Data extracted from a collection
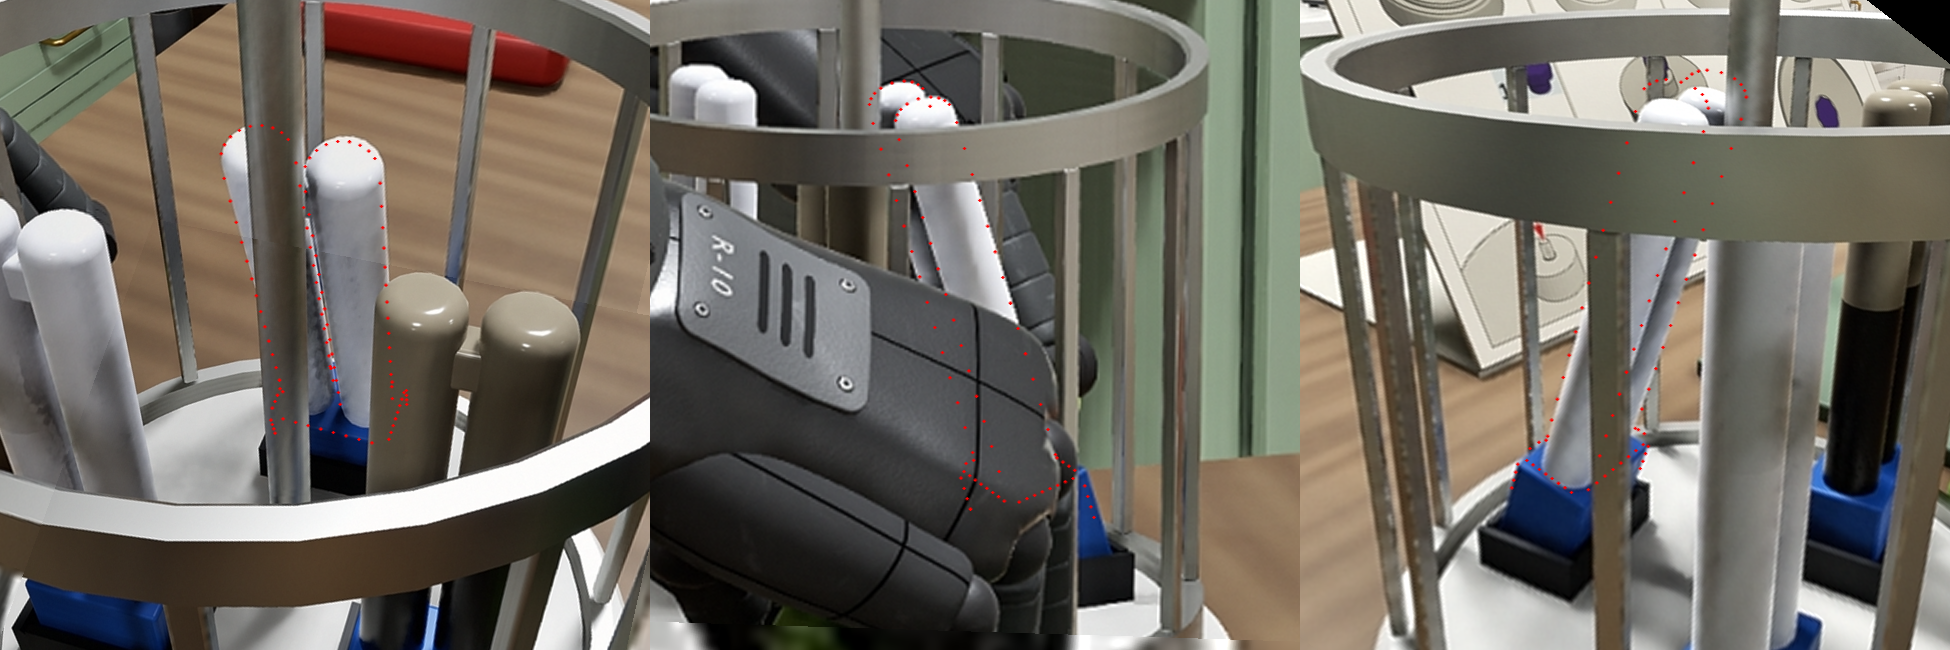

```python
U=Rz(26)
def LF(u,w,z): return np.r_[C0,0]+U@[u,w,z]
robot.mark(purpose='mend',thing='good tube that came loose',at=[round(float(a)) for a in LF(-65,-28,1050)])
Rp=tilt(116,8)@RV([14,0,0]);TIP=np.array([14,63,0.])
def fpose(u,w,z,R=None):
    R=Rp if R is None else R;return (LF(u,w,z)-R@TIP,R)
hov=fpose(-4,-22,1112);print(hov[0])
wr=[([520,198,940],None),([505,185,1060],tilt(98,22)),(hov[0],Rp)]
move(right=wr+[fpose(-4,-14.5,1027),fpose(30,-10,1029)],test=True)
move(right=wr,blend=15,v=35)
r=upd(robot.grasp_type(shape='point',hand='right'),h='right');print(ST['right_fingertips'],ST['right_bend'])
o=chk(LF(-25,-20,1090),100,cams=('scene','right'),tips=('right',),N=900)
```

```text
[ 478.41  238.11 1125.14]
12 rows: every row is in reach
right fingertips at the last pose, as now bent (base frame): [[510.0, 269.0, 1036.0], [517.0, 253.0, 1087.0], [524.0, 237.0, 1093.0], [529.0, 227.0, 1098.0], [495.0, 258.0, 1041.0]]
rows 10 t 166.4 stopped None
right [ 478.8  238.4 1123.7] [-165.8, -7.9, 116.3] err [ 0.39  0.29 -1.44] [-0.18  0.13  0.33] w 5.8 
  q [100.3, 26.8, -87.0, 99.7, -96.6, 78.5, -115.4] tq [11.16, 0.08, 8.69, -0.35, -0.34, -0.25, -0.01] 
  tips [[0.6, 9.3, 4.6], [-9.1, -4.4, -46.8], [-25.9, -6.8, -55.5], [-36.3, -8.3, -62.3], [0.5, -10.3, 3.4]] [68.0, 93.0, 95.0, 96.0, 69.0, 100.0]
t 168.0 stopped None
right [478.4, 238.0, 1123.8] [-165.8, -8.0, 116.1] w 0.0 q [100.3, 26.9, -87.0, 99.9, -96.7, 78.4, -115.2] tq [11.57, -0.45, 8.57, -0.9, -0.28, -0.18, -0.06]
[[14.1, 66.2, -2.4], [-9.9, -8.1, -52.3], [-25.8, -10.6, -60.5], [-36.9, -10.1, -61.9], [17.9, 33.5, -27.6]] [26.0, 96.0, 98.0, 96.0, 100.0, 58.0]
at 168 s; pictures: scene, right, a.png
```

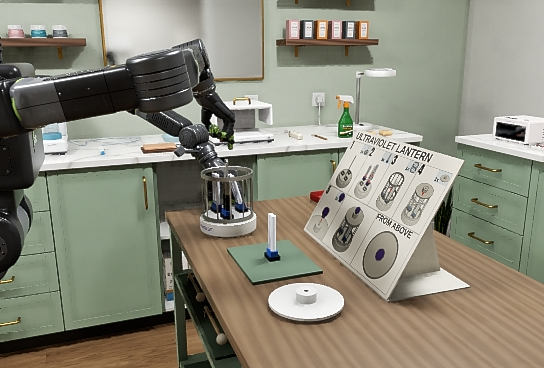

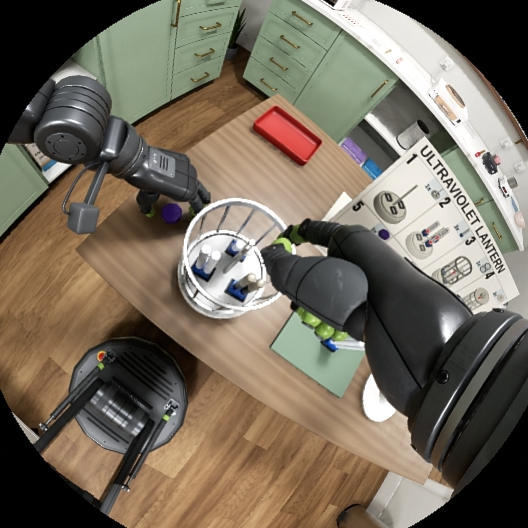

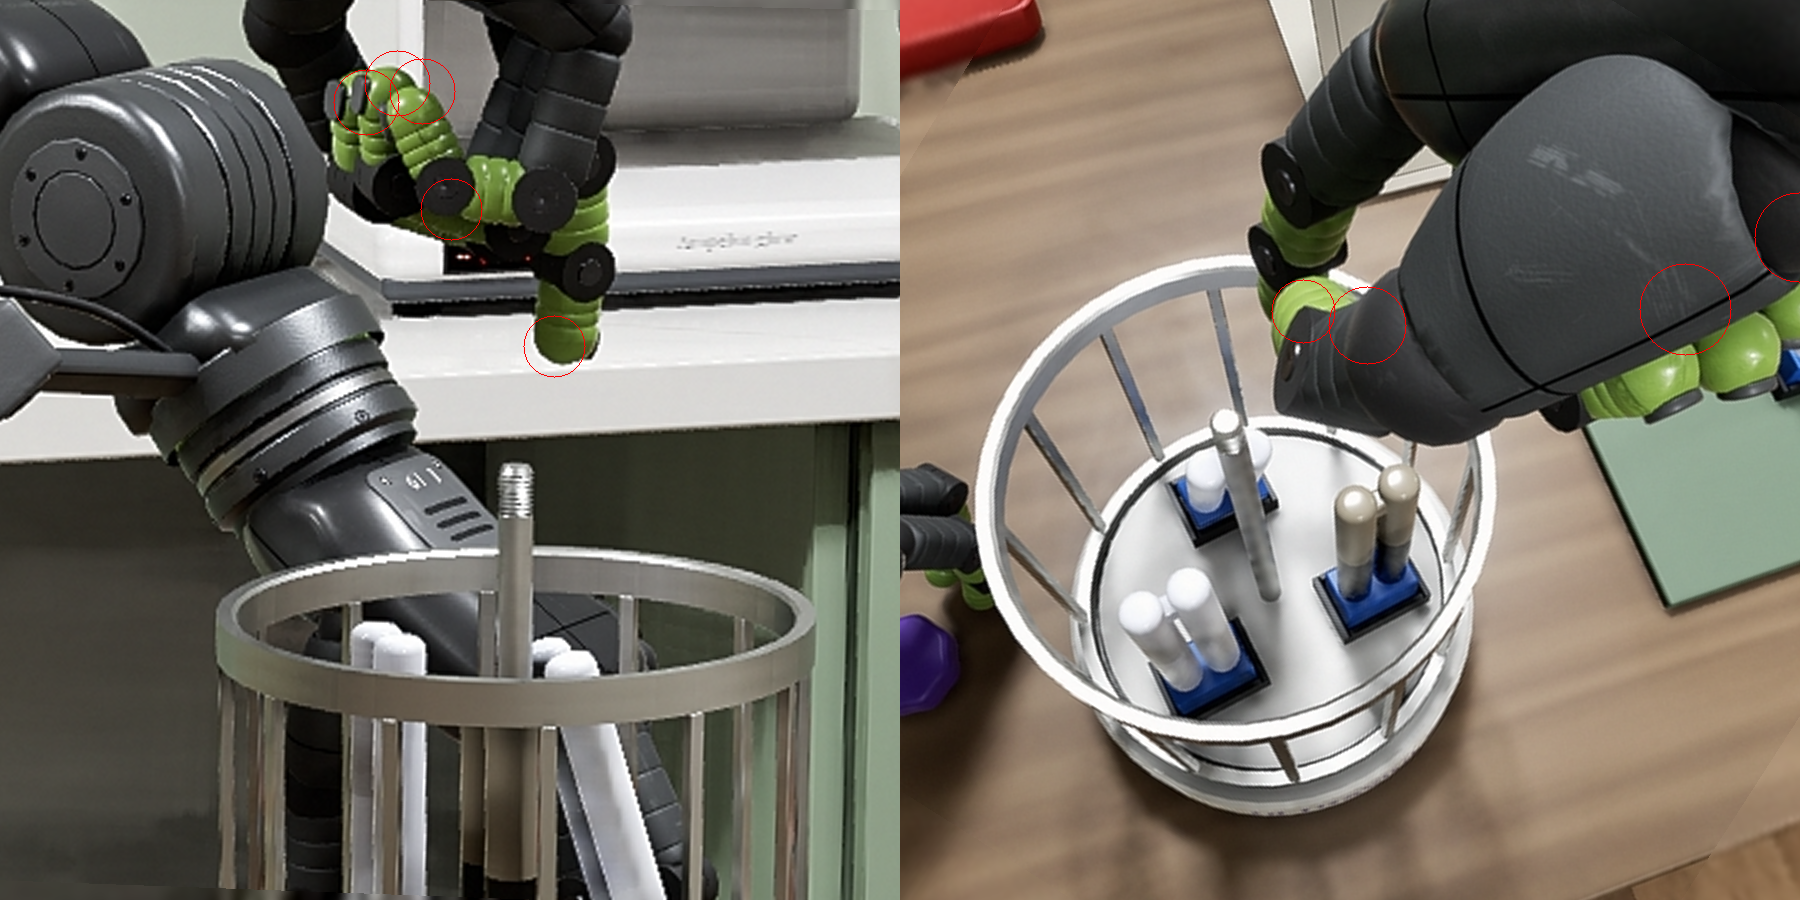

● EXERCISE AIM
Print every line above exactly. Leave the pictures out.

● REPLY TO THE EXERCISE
```python
U=Rz(26)
def LF(u,w,z): return np.r_[C0,0]+U@[u,w,z]
robot.mark(purpose='mend',thing='good tube that came loose',at=[round(float(a)) for a in LF(-65,-28,1050)])
Rp=tilt(116,8)@RV([14,0,0]);TIP=np.array([14,63,0.])
def fpose(u,w,z,R=None):
    R=Rp if R is None else R;return (LF(u,w,z)-R@TIP,R)
hov=fpose(-4,-22,1112);print(hov[0])
wr=[([520,198,940],None),([505,185,1060],tilt(98,22)),(hov[0],Rp)]
move(right=wr+[fpose(-4,-14.5,1027),fpose(30,-10,1029)],test=True)
move(right=wr,blend=15,v=35)
r=upd(robot.grasp_type(shape='point',hand='right'),h='right');print(ST['right_fingertips'],ST['right_bend'])
o=chk(LF(-25,-20,1090),100,cams=('scene','right'),tips=('right',),N=900)
```

```text
[ 478.41  238.11 1125.14]
12 rows: every row is in reach
right fingertips at the last pose, as now bent (base frame): [[510.0, 269.0, 1036.0], [517.0, 253.0, 1087.0], [524.0, 237.0, 1093.0], [529.0, 227.0, 1098.0], [495.0, 258.0, 1041.0]]
rows 10 t 166.4 stopped None
right [ 478.8  238.4 1123.7] [-165.8, -7.9, 116.3] err [ 0.39  0.29 -1.44] [-0.18  0.13  0.33] w 5.8 
  q [100.3, 26.8, -87.0, 99.7, -96.6, 78.5, -115.4] tq [11.16, 0.08, 8.69, -0.35, -0.34, -0.25, -0.01] 
  tips [[0.6, 9.3, 4.6], [-9.1, -4.4, -46.8], [-25.9, -6.8, -55.5], [-36.3, -8.3, -62.3], [0.5, -10.3, 3.4]] [68.0, 93.0, 95.0, 96.0, 69.0, 100.0]
t 168.0 stopped None
right [478.4, 238.0, 1123.8] [-165.8, -8.0, 116.1] w 0.0 q [100.3, 26.9, -87.0, 99.9, -96.7, 78.4, -115.2] tq [11.57, -0.45, 8.57, -0.9, -0.28, -0.18, -0.06]
[[14.1, 66.2, -2.4], [-9.9, -8.1, -52.3], [-25.8, -10.6, -60.5], [-36.9, -10.1, -61.9], [17.9, 33.5, -27.6]] [26.0, 96.0, 98.0, 96.0, 100.0, 58.0]
at 168 s; pictures: scene, right, a.png
```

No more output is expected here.